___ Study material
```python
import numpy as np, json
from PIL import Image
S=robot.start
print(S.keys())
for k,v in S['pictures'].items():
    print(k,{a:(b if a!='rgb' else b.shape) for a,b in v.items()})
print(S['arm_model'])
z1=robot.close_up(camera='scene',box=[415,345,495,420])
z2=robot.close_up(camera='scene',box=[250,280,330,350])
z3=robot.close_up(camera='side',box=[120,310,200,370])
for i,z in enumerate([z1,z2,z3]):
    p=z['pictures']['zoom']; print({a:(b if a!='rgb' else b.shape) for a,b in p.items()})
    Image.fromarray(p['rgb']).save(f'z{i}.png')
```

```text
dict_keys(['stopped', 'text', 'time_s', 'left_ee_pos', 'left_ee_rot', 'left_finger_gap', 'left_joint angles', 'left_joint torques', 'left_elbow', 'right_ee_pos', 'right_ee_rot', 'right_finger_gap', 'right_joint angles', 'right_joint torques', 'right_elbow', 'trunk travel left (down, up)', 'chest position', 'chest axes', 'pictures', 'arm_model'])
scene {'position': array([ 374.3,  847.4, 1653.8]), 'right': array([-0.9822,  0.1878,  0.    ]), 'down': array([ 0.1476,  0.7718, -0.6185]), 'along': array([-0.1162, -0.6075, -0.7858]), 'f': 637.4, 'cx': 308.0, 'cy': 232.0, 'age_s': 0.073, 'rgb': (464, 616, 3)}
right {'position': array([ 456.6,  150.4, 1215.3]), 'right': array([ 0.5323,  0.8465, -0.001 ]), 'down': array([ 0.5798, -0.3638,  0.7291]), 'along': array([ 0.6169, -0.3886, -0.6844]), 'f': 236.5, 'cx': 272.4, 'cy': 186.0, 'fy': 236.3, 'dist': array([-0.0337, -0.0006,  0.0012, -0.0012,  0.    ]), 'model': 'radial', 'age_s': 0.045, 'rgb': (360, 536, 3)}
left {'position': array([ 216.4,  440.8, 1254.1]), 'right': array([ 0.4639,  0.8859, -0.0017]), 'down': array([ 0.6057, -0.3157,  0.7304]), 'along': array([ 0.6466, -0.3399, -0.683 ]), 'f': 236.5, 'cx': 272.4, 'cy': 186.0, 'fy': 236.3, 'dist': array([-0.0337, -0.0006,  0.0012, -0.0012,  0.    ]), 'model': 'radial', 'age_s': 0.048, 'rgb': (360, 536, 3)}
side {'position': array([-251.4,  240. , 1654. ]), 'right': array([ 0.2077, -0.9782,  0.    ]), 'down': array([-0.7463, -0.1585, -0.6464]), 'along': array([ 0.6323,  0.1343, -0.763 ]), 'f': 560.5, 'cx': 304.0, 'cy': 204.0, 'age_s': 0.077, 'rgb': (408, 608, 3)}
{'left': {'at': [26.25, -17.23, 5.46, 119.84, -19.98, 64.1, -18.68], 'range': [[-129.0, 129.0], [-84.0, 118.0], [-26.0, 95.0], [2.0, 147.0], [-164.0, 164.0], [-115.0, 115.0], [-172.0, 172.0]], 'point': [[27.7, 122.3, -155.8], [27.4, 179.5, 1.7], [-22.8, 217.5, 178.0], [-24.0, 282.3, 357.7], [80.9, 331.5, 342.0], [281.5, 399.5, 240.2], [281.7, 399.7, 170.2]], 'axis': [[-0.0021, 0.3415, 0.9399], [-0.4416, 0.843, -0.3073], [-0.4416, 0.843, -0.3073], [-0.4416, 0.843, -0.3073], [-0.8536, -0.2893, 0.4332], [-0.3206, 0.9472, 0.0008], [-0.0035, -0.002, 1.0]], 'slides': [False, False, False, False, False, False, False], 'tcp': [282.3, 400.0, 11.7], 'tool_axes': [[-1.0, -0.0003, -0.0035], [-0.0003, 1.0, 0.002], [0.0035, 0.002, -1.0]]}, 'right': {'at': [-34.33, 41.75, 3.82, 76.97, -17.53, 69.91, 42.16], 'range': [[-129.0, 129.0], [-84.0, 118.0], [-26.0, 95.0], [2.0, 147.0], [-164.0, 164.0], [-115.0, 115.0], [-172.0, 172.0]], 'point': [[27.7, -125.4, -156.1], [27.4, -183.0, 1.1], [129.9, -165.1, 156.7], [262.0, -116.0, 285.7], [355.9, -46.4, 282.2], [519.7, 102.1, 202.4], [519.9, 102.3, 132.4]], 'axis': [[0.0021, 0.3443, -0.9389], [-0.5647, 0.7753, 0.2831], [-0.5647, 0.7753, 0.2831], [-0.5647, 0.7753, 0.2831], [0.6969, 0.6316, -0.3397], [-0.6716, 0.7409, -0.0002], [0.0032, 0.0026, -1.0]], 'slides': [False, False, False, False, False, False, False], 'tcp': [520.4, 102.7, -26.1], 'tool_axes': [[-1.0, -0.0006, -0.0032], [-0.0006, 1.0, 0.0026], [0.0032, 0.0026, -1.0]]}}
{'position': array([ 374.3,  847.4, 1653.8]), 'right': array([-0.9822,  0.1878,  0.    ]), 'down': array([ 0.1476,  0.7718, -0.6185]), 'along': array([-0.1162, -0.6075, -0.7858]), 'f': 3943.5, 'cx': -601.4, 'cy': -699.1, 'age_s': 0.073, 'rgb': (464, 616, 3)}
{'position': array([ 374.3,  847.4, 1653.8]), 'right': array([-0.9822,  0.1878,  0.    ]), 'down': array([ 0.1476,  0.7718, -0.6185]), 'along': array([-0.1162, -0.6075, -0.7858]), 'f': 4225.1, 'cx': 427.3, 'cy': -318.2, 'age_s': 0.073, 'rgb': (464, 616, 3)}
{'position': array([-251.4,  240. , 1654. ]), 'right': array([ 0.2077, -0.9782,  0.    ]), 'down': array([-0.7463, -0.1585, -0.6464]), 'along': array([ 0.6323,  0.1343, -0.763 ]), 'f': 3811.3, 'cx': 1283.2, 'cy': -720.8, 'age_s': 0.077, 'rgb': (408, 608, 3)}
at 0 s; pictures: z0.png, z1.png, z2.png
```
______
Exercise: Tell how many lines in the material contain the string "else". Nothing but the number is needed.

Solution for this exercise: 2